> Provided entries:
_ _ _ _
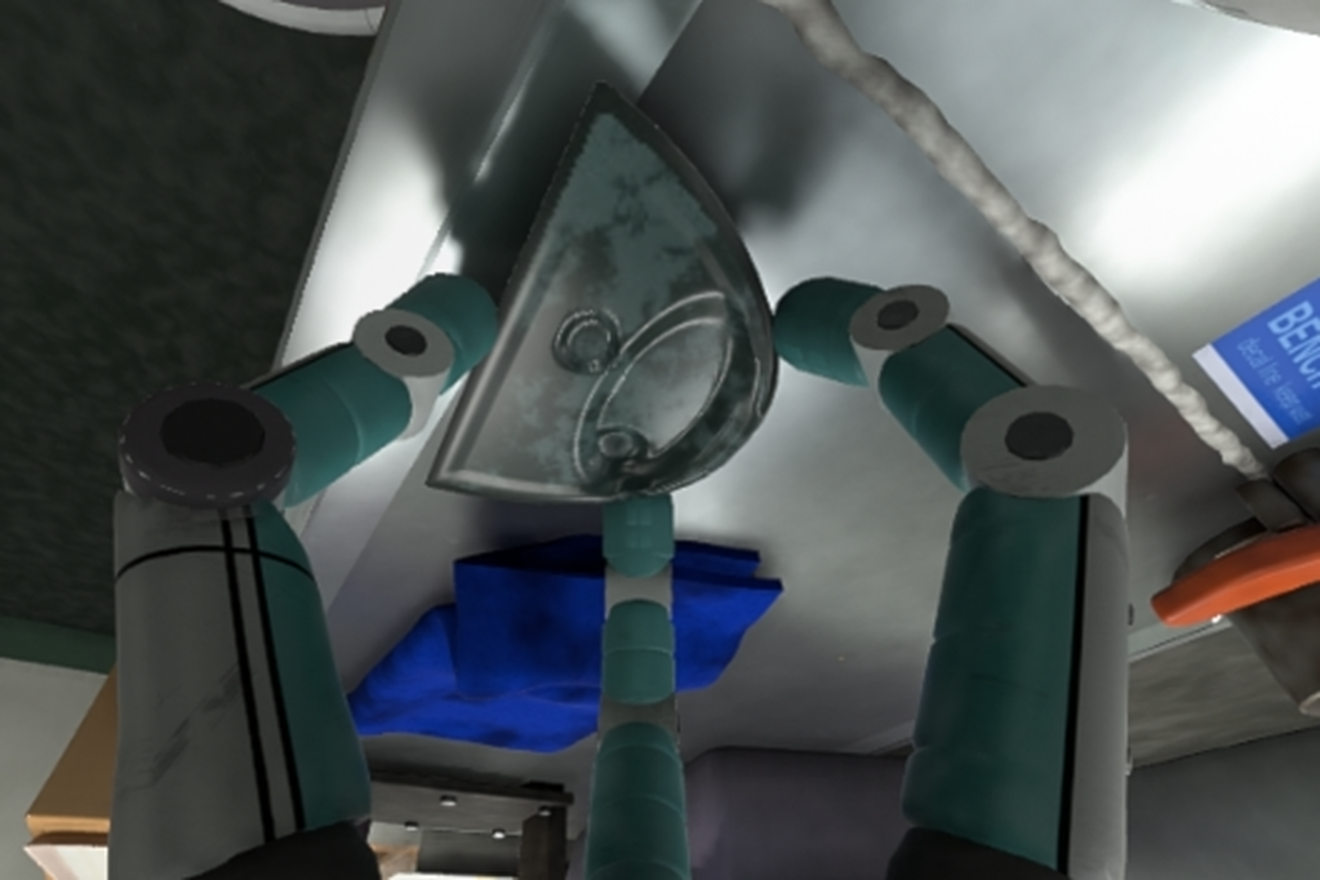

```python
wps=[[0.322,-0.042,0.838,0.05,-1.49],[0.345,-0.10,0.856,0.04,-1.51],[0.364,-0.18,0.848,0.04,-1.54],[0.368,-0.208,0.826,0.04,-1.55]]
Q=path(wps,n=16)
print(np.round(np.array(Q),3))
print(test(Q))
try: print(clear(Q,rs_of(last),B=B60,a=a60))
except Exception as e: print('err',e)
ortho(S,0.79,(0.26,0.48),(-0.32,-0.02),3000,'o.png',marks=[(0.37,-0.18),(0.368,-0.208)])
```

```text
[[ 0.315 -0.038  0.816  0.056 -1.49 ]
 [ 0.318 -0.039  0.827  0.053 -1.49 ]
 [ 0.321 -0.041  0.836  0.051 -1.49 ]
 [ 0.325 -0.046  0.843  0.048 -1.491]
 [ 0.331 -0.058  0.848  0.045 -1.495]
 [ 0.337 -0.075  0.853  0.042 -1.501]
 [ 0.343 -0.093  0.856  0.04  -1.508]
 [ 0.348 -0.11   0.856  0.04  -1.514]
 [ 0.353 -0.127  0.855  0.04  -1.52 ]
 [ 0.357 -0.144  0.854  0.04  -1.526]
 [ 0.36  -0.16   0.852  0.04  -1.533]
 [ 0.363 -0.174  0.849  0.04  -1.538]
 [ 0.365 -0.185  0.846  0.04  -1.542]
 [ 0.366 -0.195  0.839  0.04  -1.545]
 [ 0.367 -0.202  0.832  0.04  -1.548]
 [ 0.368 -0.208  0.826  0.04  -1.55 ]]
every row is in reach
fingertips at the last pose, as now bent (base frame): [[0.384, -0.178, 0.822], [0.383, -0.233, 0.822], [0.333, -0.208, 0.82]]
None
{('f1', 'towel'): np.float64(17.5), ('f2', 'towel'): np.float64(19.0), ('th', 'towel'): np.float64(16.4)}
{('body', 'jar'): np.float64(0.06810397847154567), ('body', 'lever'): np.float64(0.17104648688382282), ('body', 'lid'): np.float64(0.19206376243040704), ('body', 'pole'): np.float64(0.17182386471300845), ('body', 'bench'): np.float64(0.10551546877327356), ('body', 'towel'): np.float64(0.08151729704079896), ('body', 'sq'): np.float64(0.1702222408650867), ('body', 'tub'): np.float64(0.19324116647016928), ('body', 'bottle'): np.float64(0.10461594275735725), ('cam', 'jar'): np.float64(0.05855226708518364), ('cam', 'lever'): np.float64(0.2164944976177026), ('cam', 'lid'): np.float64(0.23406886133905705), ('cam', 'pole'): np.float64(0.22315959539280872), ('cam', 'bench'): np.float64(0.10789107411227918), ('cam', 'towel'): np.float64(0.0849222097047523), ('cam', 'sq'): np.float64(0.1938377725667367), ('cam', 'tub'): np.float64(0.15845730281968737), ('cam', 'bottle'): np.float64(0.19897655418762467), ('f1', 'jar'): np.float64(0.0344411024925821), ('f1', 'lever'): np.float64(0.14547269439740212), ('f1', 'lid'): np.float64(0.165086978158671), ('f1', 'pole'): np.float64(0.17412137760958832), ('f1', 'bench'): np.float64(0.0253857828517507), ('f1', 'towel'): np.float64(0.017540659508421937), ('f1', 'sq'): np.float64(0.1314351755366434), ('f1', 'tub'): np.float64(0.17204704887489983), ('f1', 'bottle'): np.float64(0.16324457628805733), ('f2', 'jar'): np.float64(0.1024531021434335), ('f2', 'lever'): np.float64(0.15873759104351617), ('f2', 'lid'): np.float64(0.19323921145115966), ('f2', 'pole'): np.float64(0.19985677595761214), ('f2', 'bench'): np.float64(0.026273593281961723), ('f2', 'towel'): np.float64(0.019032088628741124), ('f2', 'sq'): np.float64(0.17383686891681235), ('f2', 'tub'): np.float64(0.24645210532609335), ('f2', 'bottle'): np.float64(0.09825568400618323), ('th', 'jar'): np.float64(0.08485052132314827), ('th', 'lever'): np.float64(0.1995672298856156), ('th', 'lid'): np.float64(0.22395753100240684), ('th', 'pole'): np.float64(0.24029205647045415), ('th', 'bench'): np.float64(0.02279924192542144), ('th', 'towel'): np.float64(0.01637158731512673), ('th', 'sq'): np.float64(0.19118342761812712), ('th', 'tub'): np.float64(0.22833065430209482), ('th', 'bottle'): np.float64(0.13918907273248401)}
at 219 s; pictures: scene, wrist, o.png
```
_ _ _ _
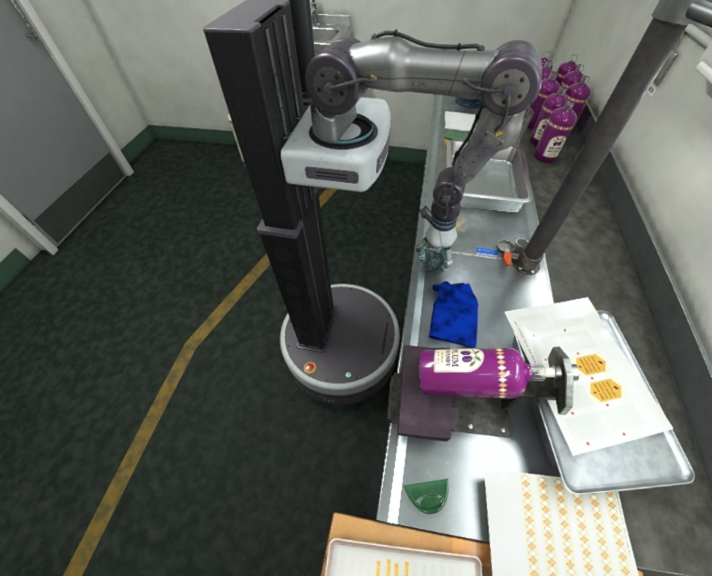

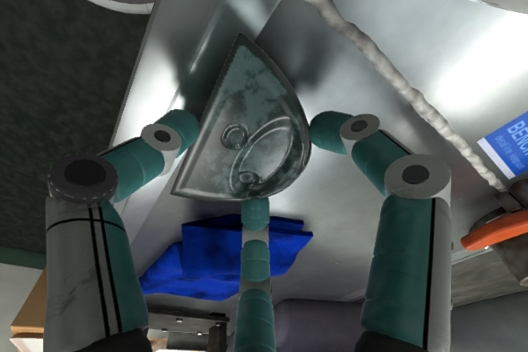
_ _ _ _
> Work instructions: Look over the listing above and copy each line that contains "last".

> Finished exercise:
try: print(clear(Q,rs_of(last),B=B60,a=a60))
fingertips at the last pose, as now bent (base frame): [[0.384, -0.178, 0.822], [0.383, -0.233, 0.822], [0.333, -0.208, 0.82]]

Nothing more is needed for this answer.